Terms of subsequent financings may adversely impact your investment.
We may engage in common equity, debt, or preferred units financing in the future. Your rights and the value of your investment in the Securities could be reduced. Interest on debt securities could increase costs and negatively impacts operating results. Preferred units could be issued in series from time to time with such designation, rights, preferences, and limitations as needed to raise capital. The terms of preferred units could be more advantageous to those investors than to the holders of common units. In addition, if we need to raise more equity capital from the sale of common units, institutional or other investors may negotiate terms at least as, and possibly more, favorable than the terms of your investment. Shares of common units which we sell could be sold into any market that develops, which could adversely affect the market price.

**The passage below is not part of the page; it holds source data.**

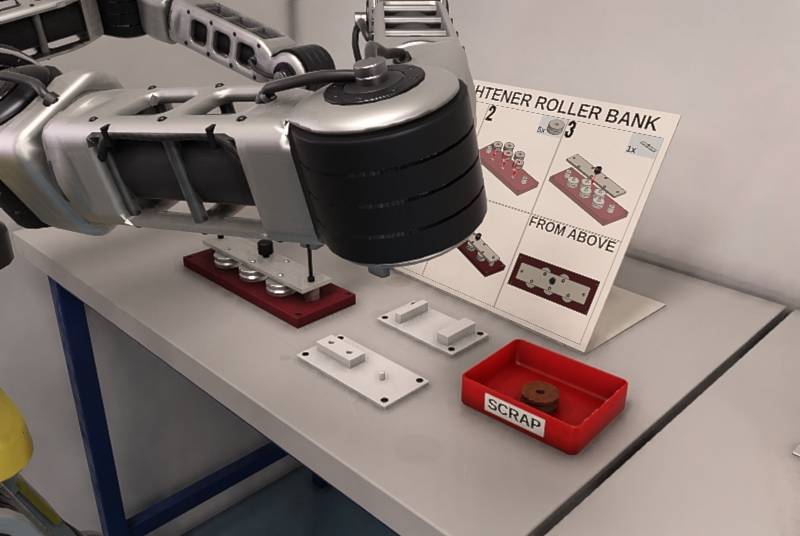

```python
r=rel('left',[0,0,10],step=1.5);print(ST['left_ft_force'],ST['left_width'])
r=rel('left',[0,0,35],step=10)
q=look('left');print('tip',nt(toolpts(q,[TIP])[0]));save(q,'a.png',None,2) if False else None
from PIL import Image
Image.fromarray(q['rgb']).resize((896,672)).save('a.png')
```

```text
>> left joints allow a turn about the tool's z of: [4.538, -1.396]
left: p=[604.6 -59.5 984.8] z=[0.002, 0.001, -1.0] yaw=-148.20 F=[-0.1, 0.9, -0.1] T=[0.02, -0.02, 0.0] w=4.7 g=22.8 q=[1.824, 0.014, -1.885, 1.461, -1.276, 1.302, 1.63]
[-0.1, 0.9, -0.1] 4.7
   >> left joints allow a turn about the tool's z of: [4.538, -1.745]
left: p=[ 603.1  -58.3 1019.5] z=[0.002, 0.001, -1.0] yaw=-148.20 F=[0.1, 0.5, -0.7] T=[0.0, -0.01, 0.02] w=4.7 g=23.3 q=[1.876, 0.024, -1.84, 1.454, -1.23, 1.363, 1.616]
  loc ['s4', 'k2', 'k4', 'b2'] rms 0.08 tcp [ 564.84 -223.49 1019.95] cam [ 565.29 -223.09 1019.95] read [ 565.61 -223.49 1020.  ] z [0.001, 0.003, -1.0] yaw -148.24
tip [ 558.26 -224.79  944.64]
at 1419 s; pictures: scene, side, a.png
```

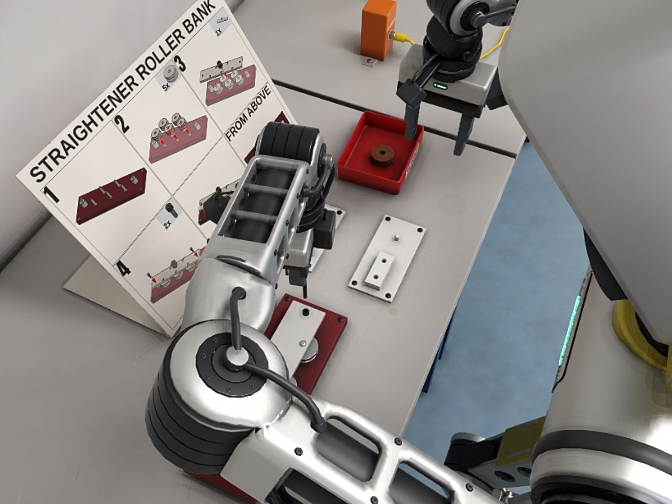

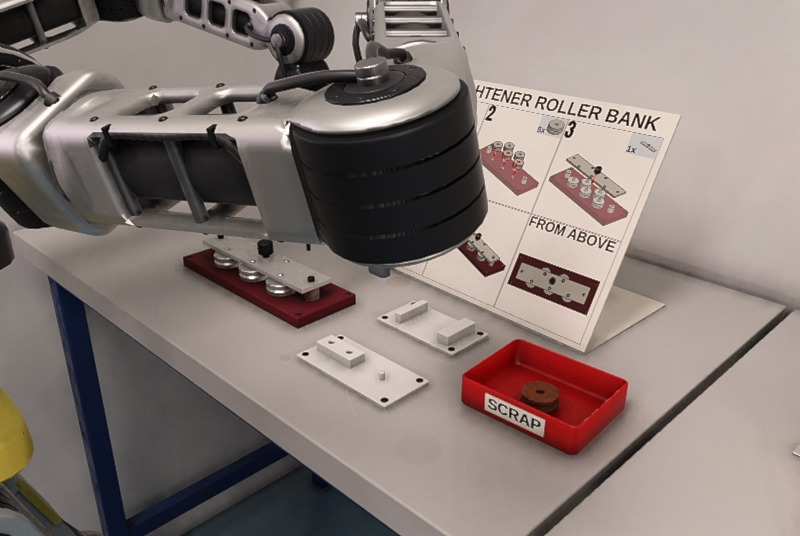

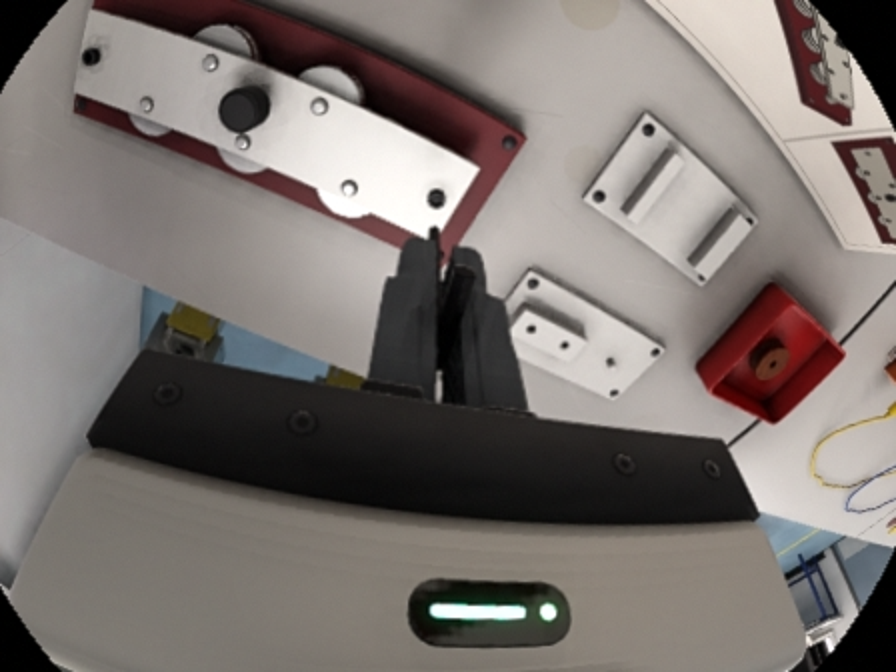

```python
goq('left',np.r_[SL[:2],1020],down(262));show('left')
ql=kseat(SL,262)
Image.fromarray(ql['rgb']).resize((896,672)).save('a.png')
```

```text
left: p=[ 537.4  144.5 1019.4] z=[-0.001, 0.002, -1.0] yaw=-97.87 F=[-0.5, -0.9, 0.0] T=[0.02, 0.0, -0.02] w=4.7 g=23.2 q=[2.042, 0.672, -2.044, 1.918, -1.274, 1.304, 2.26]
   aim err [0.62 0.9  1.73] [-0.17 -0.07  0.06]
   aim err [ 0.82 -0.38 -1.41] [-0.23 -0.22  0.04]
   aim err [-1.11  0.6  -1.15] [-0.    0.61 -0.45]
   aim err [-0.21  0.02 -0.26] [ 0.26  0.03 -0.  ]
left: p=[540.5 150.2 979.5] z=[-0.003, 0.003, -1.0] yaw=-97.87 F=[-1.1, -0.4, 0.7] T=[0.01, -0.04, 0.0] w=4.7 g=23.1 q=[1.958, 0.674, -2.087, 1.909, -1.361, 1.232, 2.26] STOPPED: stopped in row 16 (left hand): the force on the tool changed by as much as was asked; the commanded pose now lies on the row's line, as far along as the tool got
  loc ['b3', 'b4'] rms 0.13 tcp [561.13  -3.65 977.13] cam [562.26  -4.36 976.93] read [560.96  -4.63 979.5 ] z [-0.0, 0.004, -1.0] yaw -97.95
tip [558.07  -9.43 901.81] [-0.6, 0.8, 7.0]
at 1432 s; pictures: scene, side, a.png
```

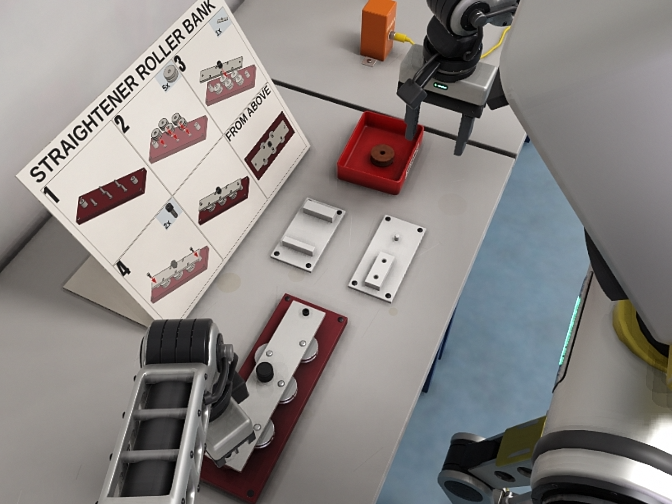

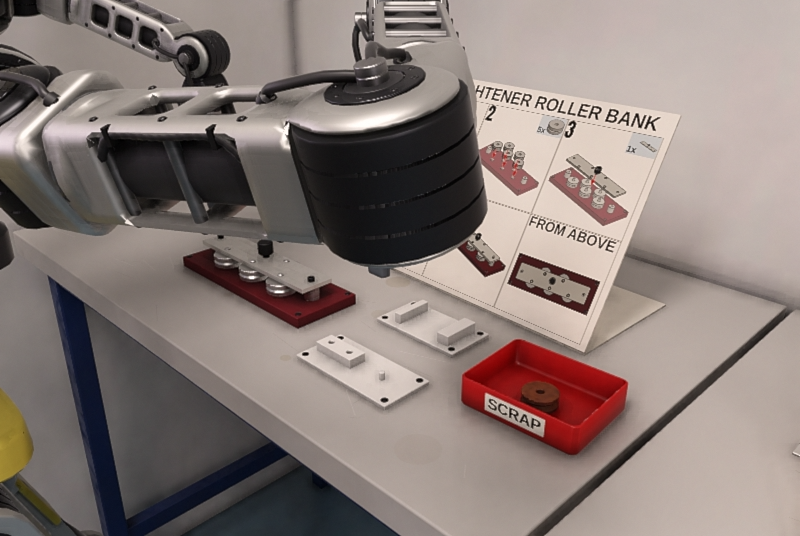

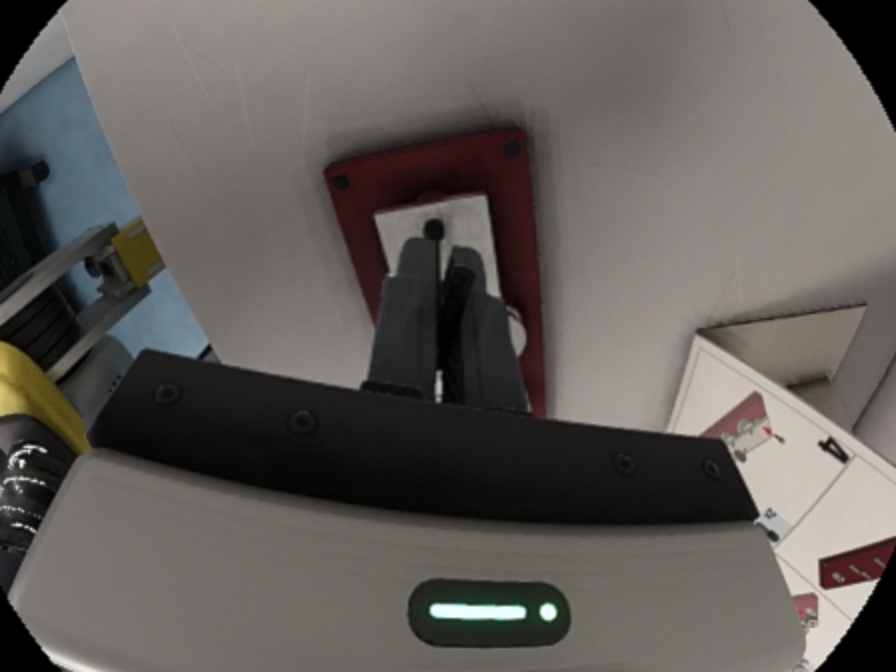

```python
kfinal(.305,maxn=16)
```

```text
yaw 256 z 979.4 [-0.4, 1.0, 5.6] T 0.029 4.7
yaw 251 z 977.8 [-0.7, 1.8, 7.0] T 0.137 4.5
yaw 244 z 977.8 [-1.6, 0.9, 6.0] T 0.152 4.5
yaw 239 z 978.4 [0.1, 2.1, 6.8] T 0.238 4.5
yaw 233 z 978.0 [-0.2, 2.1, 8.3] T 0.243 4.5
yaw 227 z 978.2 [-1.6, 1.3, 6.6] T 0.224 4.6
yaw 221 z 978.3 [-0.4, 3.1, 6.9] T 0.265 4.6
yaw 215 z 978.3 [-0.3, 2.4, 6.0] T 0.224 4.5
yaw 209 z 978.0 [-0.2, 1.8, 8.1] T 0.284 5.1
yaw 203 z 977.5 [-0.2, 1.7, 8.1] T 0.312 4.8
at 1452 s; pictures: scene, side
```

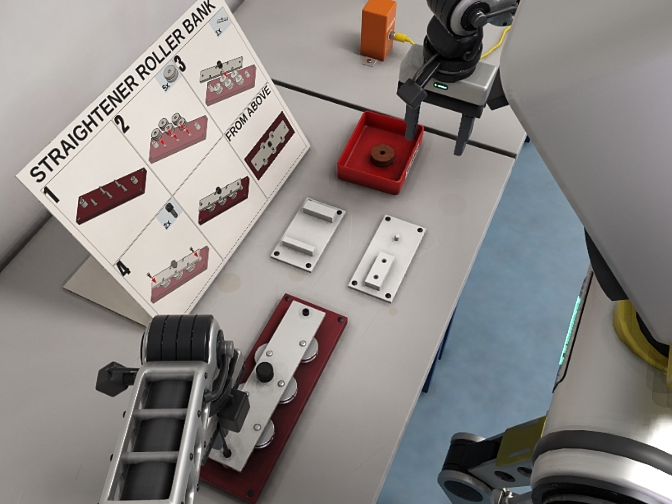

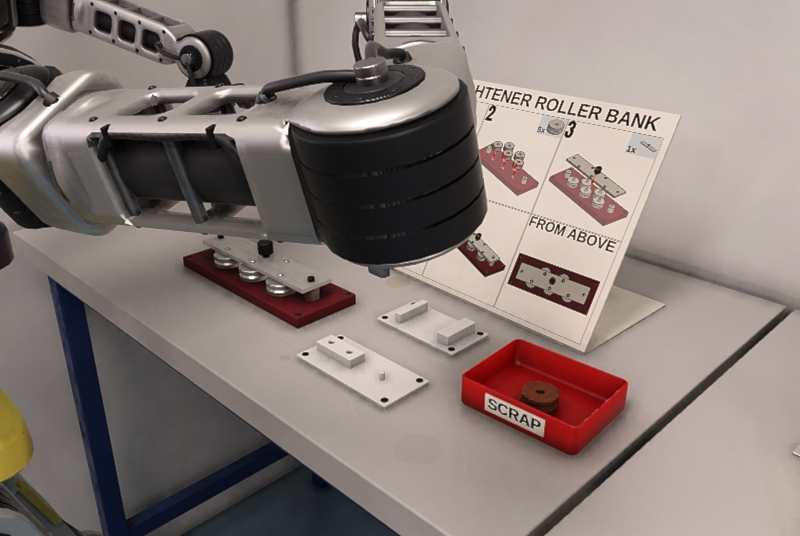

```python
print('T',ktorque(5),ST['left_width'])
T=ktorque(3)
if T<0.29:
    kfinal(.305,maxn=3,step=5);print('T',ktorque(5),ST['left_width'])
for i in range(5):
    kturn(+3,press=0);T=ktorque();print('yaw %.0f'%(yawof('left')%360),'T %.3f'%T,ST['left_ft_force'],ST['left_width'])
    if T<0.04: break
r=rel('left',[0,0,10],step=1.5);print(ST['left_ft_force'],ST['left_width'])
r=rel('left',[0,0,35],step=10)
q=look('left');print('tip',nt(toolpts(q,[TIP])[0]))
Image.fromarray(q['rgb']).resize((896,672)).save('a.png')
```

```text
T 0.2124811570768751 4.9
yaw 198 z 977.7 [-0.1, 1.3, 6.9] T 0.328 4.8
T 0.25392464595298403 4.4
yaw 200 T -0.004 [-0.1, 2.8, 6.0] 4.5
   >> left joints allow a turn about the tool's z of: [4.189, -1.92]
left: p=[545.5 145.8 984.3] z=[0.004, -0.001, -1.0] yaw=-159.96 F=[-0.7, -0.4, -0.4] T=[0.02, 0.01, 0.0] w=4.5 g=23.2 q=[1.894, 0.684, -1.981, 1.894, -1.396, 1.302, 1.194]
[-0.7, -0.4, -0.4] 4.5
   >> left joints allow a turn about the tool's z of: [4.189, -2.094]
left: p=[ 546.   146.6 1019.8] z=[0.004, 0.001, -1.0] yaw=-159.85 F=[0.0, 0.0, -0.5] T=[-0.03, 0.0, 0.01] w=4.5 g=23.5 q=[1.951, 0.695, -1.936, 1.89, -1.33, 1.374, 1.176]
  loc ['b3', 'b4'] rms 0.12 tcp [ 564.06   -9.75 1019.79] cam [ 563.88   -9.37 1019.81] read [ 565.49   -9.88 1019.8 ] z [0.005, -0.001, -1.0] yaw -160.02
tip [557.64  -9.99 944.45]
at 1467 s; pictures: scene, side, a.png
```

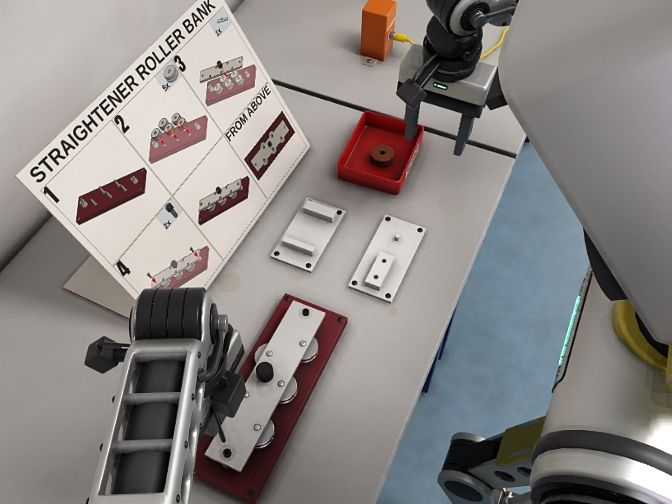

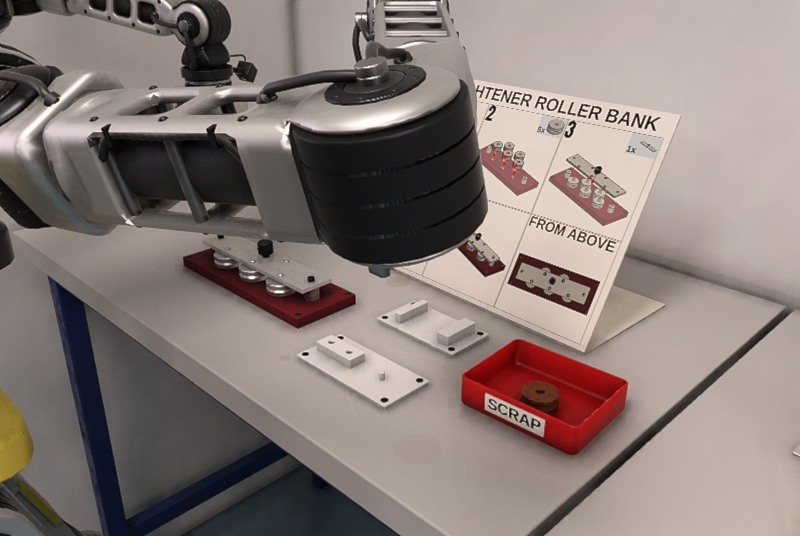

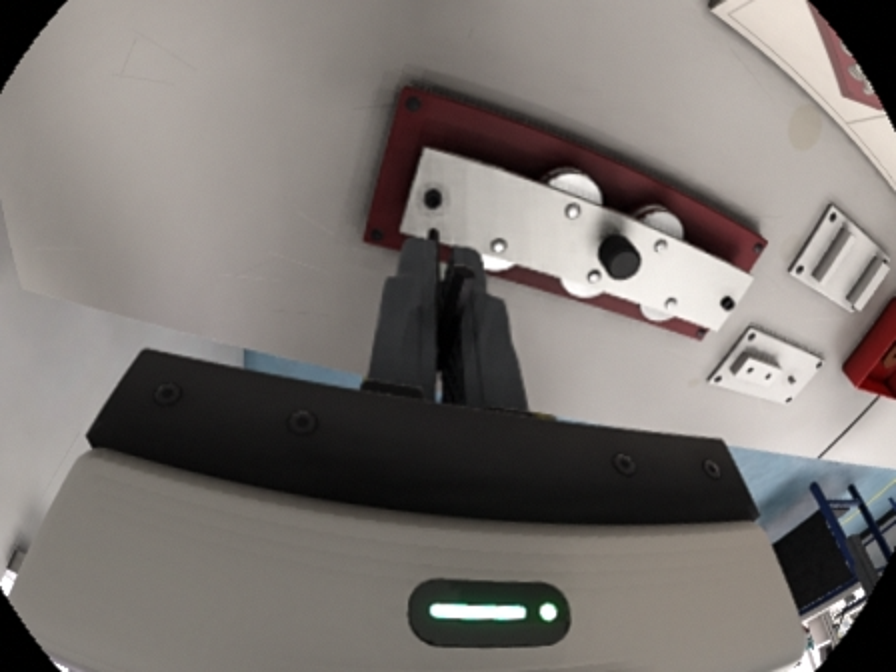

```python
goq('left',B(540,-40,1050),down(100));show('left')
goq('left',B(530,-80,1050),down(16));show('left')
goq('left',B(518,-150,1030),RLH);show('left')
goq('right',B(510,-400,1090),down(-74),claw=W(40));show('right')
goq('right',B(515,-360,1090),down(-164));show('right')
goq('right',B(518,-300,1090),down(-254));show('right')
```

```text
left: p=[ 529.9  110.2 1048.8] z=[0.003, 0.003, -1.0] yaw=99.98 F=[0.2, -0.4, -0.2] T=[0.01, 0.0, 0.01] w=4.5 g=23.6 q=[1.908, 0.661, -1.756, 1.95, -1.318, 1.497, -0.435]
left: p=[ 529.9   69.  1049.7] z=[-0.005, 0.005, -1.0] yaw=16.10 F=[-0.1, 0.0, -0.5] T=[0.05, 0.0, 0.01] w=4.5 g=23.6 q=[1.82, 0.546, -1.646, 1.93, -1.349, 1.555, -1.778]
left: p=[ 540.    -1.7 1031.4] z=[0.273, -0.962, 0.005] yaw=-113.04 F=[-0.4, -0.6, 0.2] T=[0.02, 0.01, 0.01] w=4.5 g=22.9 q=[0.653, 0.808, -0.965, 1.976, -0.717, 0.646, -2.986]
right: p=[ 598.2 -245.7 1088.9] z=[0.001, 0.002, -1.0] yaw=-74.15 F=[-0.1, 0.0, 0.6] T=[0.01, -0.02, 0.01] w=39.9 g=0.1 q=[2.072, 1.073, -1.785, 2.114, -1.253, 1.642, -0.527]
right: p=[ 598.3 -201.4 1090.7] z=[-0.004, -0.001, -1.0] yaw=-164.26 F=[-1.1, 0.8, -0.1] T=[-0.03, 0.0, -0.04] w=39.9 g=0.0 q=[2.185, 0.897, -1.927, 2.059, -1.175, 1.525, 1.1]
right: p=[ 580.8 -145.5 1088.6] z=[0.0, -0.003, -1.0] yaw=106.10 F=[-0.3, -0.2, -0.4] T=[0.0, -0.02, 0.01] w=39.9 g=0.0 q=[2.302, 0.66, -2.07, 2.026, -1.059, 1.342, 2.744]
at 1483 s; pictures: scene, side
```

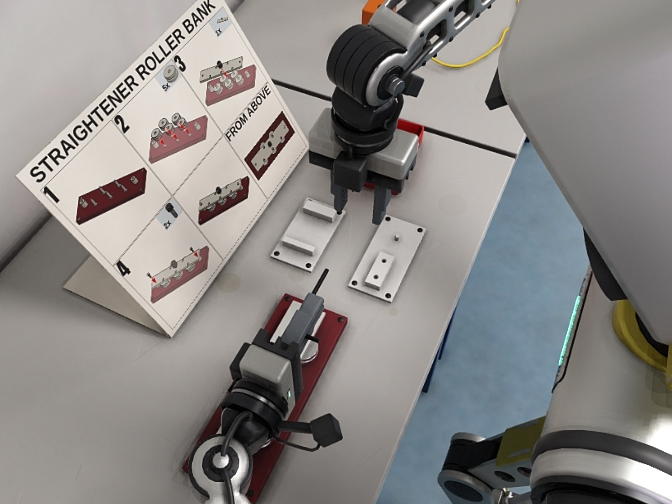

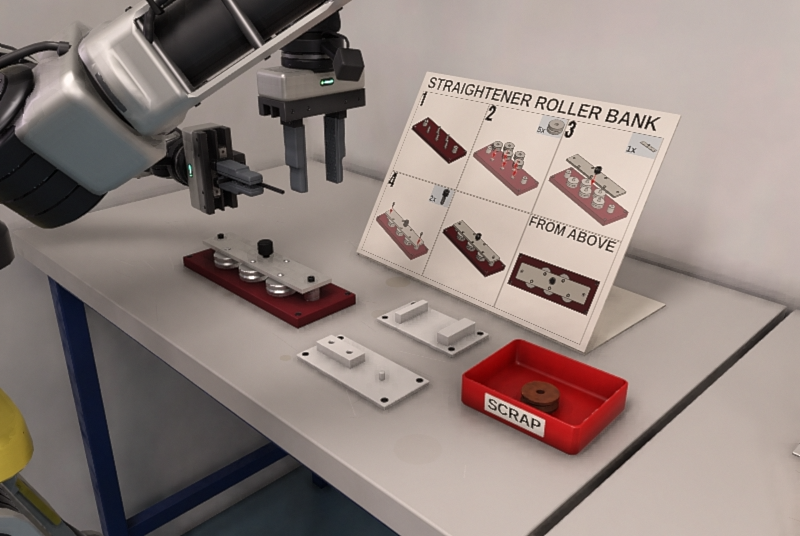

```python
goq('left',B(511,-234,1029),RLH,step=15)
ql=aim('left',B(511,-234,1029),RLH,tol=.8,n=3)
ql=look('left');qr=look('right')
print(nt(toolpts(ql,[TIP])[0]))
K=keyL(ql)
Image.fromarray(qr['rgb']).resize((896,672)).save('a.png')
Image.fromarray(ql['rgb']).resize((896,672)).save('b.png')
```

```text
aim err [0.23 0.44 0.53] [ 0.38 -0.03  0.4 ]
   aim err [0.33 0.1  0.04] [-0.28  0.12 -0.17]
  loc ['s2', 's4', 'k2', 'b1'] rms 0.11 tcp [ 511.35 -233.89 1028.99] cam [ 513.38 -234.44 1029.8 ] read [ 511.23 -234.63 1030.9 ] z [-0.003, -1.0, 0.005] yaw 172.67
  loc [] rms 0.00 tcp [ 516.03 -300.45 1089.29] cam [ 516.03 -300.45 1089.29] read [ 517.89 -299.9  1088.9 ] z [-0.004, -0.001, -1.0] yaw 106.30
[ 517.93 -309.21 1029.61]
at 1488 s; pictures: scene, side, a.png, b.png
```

SAFE Notes may never convert into equity
The holders of the SAFEs may not have control over when the SAFEs are converted into equity. The SAFEs will be converted into equity upon certain circumstances, with no action on the part of the holder. As a result, the SAFEs may be converted at times or under circumstances that are out of the control of the holders. In certain circumstances, such as the sale of the company, an initial public offering or dissolution or bankruptcy, holders may only have a right to receive cash to the extent available, rather than equity. We are under no obligation to convert the SAFEs into equity. We may never receive a future equity financing or experience a liquidity event, in which case, the holders could be left holding the SAFEs indefinitely. Unlike convertible notes, the SAFEs do not have any “default” provisions permitting the holders to demand repayment. We have the discretion as to whether or not to enter into a transaction that causes the conversion of the SAFEs into equity, and the holders have no right to demand such a conversion. Only in limited circumstances, such as a liquidity or dissolution event, may the holders demand payment and even then, such payment will be limited to the cash available to us to make such payments.